Most scientists get excited when talking about science in general. But they get really animated when talking about their own area of research. I spent my PhD years studying microtubules, which are microscopic filaments inside living cells, and even now I get a little misty-eyed when thinking about them. To some people, microtubules might not be beautiful – in some images they look rather like a writhing hairball or bowl of spaghetti – but to me, they are full of wonder.
Microtubules are the largest of three kinds of filaments that make up the cytoskeleton. The cytoskeleton organizes and gives shape to the cell, just as the bones that make up our skeletons give structure to our bodies. Unlike the bones in our bodies, however, the cytoskeleton is incredibly dynamic, changing shape with the needs of the cell. Microtubules play an essential role in how cells divide and move, and they also act as intracellular “highways” along which molecular motors carry “cargo.”
Each microtubule is a hollow structure made up of repeating units of a protein called tubulin. Microtubules grow and shrink in a stochastic (i.e. random) fashion as tubulin subunits bind to or unbind from the existing structure. This “dynamic instability” is influenced by a large number of other proteins that bind to microtubules.
Cell division is elegant and beautiful, and it happens with exquisite precision most of the time. Each of us began life as a single fertilized egg cell, but the average adult has an estimated 37 trillion cells!1 On a daily basis, millions or even trillions of new cells are formed to replace dead or damaged cells.
When the cell prepares to divide, the chromosomes (strands of DNA) condense, are duplicated, and align themselves in pairs in the center of the cell. Meanwhile, the microtubules rearrange themselves so that they form two radial arrays on opposite ends of the cell. The microtubules then grow and shrink until they make contact with a special place on each chromosome. Chemical and physical cues cause the microtubule bundles to “reel in” the duplicated chromosomes toward opposite ends of the cell so that each of the resulting daughter cells will have a full, identical complement of DNA.
As a graduate student, I often felt that it was a gift to be able to study these astonishing intracellular events we had captured on film. Biologists have learned so much about the deep inner workings of living cells, but perhaps even more it has taught us how much we don’t know. Many of the scientists I worked with during those formative years, and many whom I interact with now in my work at BioLogos – both Christian and secular alike – are surprisingly humble in this respect. They are constantly feeling their way at the boundary between known and unknown, and the quest to learn more is what gets them up in the morning.

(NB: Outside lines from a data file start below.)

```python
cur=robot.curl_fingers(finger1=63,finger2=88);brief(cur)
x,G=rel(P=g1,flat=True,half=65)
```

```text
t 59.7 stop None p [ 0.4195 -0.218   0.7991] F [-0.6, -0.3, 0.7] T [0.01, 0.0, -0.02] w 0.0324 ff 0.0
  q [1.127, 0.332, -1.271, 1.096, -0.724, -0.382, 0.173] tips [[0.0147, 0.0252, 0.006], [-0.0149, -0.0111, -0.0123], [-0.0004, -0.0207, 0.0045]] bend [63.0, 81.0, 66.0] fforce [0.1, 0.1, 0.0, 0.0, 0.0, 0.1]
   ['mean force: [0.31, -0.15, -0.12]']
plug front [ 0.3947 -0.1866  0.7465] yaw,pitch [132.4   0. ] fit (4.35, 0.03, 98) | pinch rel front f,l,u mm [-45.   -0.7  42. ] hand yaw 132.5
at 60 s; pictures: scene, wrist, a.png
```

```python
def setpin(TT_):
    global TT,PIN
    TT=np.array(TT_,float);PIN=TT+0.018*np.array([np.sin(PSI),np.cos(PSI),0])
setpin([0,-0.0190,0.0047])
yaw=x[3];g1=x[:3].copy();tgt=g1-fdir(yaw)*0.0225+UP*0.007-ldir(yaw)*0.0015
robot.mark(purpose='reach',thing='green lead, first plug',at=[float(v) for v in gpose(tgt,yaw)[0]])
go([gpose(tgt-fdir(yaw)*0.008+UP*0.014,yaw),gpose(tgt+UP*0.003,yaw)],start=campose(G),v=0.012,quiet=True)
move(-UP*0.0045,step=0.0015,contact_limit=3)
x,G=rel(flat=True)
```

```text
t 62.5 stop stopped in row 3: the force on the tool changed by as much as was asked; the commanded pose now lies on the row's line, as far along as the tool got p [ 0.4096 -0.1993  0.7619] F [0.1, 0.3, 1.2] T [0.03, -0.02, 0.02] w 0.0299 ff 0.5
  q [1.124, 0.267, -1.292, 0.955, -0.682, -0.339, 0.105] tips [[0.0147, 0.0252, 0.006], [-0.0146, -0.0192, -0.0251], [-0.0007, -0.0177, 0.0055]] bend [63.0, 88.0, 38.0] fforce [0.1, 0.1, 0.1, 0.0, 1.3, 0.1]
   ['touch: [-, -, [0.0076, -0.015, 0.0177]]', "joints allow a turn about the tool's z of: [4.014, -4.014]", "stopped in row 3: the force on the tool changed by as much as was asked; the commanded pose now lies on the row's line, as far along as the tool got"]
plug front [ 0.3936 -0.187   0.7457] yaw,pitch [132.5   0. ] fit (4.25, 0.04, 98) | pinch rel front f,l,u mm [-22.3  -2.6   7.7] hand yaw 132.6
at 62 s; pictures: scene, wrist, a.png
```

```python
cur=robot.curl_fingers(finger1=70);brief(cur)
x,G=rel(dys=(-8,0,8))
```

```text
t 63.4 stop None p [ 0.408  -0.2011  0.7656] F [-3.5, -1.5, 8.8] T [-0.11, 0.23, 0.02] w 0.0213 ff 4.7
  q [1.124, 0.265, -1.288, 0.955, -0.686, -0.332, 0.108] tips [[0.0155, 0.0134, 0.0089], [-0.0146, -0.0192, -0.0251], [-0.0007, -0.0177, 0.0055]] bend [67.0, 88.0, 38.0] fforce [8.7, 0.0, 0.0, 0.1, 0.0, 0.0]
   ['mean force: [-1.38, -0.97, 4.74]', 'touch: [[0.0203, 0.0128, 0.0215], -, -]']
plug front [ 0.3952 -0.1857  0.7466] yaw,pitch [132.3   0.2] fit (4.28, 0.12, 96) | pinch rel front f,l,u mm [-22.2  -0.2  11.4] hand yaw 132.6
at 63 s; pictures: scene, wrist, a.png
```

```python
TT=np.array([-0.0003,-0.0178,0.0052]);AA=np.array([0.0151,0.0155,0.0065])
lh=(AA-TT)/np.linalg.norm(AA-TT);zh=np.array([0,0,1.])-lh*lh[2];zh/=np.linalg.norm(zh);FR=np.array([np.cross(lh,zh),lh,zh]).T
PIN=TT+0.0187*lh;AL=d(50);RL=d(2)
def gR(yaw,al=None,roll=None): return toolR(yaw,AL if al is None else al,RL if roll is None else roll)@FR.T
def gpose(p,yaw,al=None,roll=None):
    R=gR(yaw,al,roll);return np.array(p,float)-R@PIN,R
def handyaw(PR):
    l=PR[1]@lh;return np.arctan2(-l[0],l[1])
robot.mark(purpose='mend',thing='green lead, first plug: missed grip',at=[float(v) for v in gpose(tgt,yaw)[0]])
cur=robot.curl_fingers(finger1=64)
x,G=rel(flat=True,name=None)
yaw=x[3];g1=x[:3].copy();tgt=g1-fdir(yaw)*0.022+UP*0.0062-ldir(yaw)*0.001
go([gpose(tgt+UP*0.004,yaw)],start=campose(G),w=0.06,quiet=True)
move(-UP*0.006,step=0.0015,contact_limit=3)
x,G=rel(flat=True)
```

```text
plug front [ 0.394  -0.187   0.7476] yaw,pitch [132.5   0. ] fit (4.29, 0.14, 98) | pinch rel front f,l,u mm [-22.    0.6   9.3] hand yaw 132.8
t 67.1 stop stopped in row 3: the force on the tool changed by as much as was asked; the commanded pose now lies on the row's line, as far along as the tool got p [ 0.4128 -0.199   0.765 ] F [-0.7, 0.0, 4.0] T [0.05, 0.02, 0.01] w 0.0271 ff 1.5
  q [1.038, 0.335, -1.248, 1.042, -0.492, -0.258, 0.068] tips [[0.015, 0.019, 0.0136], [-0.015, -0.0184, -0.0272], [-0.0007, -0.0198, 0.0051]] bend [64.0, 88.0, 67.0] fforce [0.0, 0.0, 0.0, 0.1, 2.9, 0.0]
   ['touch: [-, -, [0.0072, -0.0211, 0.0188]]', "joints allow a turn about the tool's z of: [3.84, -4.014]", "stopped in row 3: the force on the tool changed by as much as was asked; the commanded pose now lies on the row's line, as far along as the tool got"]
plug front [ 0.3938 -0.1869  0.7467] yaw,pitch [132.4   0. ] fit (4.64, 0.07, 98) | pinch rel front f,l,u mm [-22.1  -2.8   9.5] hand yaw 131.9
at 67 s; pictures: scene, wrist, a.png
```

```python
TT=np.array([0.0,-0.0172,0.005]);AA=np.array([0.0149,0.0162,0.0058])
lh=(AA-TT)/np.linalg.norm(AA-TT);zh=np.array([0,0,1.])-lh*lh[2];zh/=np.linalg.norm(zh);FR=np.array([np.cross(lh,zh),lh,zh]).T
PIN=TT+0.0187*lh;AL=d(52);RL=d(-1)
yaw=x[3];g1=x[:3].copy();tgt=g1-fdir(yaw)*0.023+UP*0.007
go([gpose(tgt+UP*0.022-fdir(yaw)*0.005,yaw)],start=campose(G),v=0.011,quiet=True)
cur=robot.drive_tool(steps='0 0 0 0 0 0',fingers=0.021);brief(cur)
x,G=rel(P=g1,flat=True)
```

For many Christians, the jaw-dropping complexity and self-organization we have discovered inside the cell seem like clear evidence of ‘Intelligent Design’. I wholeheartedly believe that God created the universe and everything in it, but not in the way that those believers envision. The evidence does not seem to suggest that God created by zapping new intracellular structures – not to mention entire species – into existence. He could have done it that way, but the scientific data are consistent with the view that they emerged very gradually over the history of life (3.5 billion years or so).
I see all life forms appearing under God’s providential guidance, according to the natural laws he set forth and sustained by his hand. So rather than the image of God as engineer or software designer, I prefer the image of God as slow and steady artist, weaving a tapestry of great beauty in all creatures great and small.
1 Bianconi, E. et al., An estimation of the number of cells in the human body. Ann Hum Biol. 2013 Nov-Dec;40(6):463-71
Dr Kathryn Applegate earned bachelor’s degrees in biophysics and mathematics at Centenary College in Shreveport, Louisiana, where she co-wrote an undergraduate biophysics textbook still used in Centenary’s biophysics program. Kathryn received her Ph.D. in computational cell biology from The Scripps Research Institute (TSRI) in La Jolla, California, in 2010. There she developed computer vision algorithms to measure the remodeling activity of the cell’s internal scaffold, the cytoskeleton. In addition, she developed mathematical models of cytoskeleton dynamics to investigate how its activity at the molecular level contributes to higher-order processes such as cell migration.
Kathryn is now the Program Director of BioLogos, where she leads the Evolution & Christian Faith grants program and enjoys writing and speaking on science and faith topics.